ADHD Diagnosis Rates Rise To 11% Of U.S. Children: Is Attention Deficit Disorder Being Misdiagnosed?
More than one in 10 schoolchildren in the U.S., including one in five high school boys, has been diagnosed with attention deficit hyperactivity disorder, or ADHD, according to the U.S. Centers for Disease Control and Prevention.
The 6.4 million children between ages 4 and 17 diagnosed with ADHD is a 16 percent increase since 2007 and a 53 percent increase since 2003, according to the New York Times.
“Those are astronomical numbers. I’m floored,” Yale School of Medicine pediatric neurologist William Graf told the Times. “Mild symptoms are being diagnosed so readily, which goes well beyond the disorder and beyond the zone of ambiguity to pure enhancement of children who are otherwise healthy.”
The CDC also found that around two-thirds of the kids diagnosed with ADHD also receive medication like Adderall or Ritalin. While ADHD medication can improve a child’s attention and concentration, such stimulants can come with side effects like nervousness, insomnia, weight loss and lower blood pressure. Adderall and Ritalin have also been tied to psychotic episodes and can potentially be abused -- both medications affect the same dopamine pathways in the brain as methamphetamines and cocaine (though Ritalin’s effects on the brain are much more measured than Adderall).
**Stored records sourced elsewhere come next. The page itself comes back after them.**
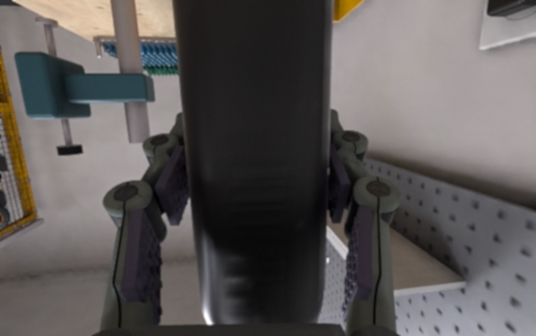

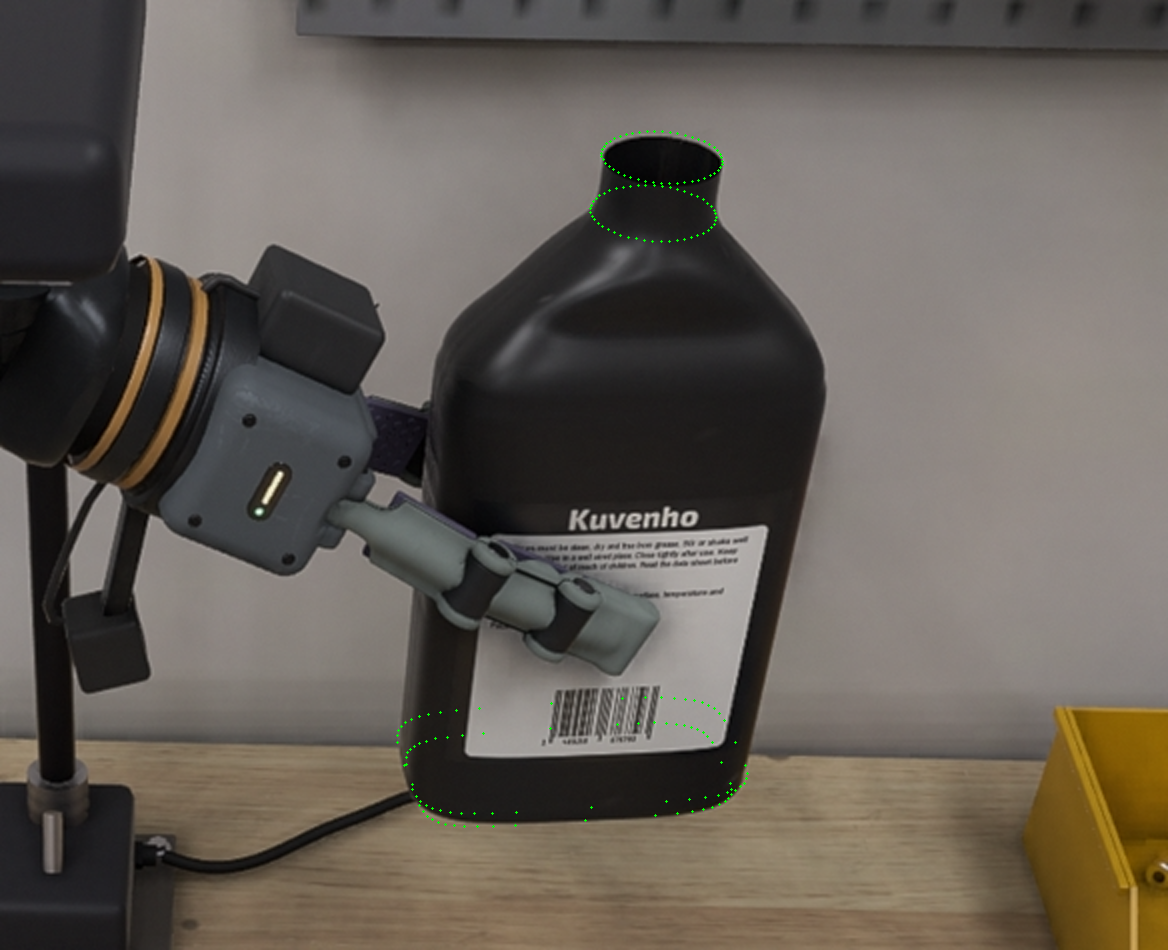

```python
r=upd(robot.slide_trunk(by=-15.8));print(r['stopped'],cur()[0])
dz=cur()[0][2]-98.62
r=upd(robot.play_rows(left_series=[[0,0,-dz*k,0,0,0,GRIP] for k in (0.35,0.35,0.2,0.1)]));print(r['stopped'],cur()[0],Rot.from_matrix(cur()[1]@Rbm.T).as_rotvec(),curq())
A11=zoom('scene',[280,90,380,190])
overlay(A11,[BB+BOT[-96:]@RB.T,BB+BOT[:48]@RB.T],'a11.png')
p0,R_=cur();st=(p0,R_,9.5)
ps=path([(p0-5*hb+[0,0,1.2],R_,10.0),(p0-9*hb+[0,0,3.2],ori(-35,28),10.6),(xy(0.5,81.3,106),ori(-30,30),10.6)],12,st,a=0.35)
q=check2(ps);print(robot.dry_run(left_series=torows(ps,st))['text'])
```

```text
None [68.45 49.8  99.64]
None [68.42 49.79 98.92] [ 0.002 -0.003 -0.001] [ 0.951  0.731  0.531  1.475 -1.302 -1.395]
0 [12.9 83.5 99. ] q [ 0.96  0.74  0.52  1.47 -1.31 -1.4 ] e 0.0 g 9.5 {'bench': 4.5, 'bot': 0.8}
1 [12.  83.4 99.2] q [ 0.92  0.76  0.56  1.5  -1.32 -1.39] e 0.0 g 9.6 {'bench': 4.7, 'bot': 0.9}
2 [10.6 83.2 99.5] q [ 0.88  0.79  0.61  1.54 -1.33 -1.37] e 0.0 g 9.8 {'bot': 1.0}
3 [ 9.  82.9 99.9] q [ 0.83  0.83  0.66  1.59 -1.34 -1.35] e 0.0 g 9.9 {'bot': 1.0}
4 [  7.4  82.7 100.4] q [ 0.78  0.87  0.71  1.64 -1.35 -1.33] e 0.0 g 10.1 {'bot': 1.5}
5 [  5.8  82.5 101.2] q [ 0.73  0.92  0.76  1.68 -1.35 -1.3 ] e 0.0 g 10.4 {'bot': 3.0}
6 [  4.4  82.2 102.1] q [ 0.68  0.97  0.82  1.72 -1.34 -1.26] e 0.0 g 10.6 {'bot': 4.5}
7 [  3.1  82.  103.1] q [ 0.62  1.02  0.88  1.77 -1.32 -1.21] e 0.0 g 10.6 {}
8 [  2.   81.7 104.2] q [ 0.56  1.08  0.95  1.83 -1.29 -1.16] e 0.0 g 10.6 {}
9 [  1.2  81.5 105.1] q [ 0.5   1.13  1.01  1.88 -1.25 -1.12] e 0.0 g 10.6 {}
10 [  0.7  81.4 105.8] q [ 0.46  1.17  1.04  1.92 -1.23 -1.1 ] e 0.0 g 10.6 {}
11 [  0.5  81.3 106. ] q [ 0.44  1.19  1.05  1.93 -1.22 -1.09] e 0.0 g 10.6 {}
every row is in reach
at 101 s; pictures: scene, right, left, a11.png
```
Are children becoming more and more restless and inattentive? Or is the rise in ADHD diagnoses the result of diagnostic practices that seem to catch more children these days. Are doctors catching more kids that need treatment, or are we pathologizing childhood behavior that deviates from the “neurotypical” norm? (Similar questions are posed by the increasing rate of autism diagnoses in children.)
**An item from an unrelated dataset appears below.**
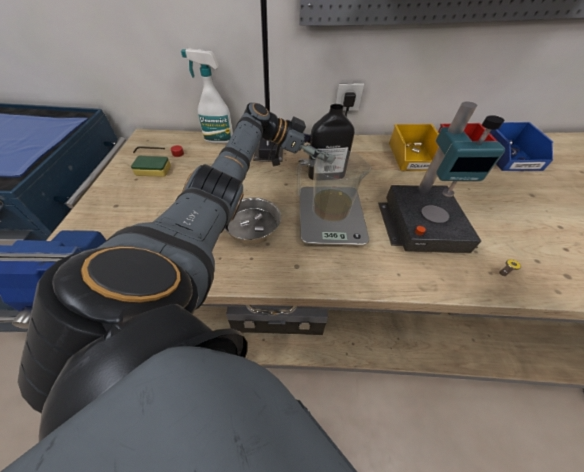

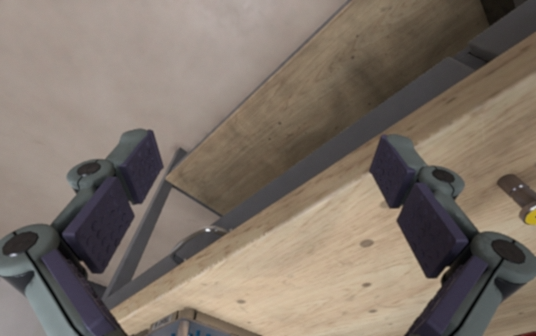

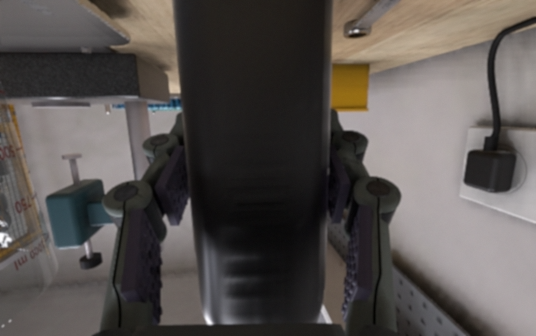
Since there’s no blood test or other firm marker for ADHD, diagnosing a child requires him or her to fit several criteria. The most commonly used guidelines now, outlined in the American Psychiatric Association’s Diagnostic and Statistical Manual-IV, have a five-point checklist for diagnosing ADHD. Primarily, the child must have been exhibiting six or more symptoms of inattention or hyperactivity for at least six months. But it can be hard to distinguish between these diagnostic criteria (“often does not seem to listen when spoken to directly”; “often gets up from seat when remaining in seat is expected”) and the restlessness of childhood.
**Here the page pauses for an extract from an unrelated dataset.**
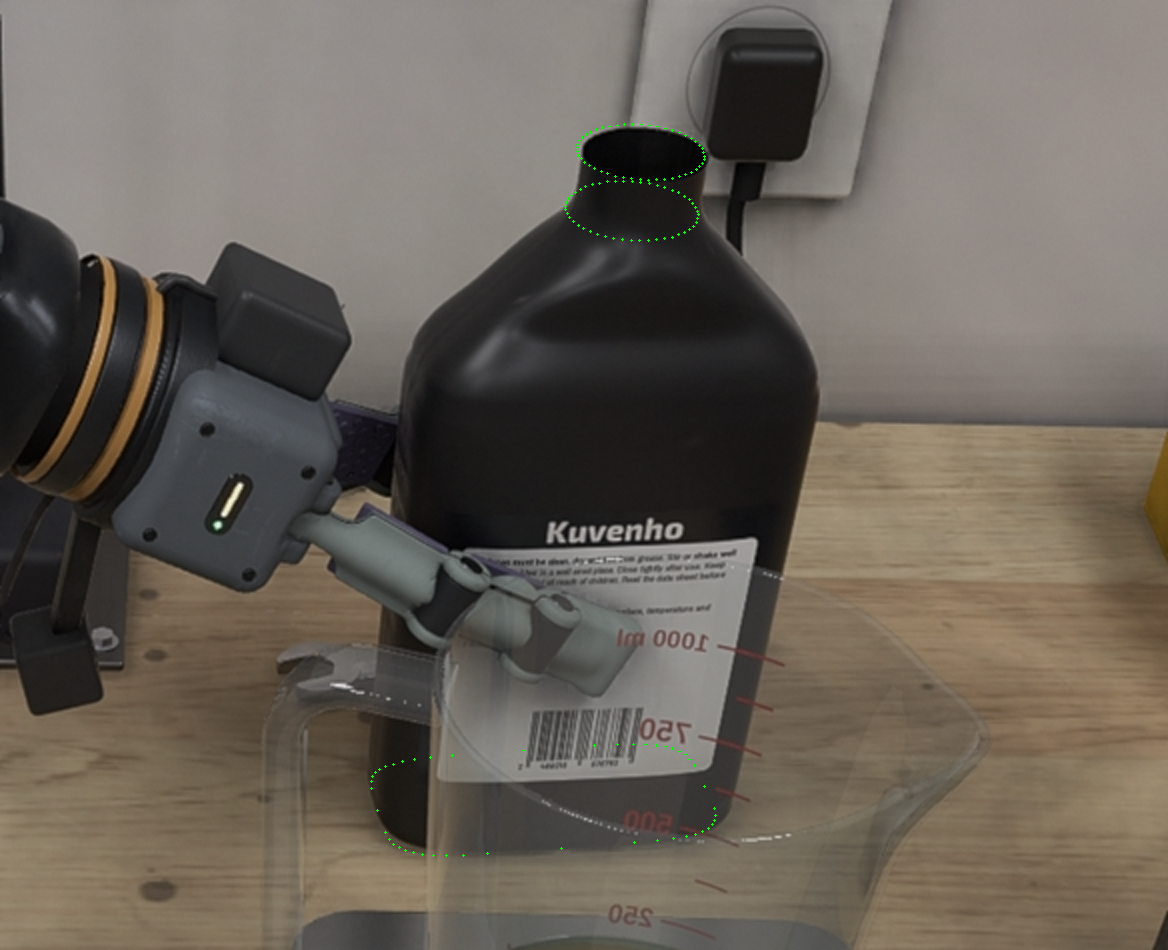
“There’s a tremendous push where if the kid’s behavior is thought to be quote-unquote abnormal -- if they’re not sitting quietly at their desk -- that’s pathological, instead of just childhood,” Harvard Medical School professor Jerome Groopman told the Times.
The new edition of the DSM, coming out this year, is also changing the diagnostic criteria in a way that some critics have said makes it easier for kids to be labeled ADHD.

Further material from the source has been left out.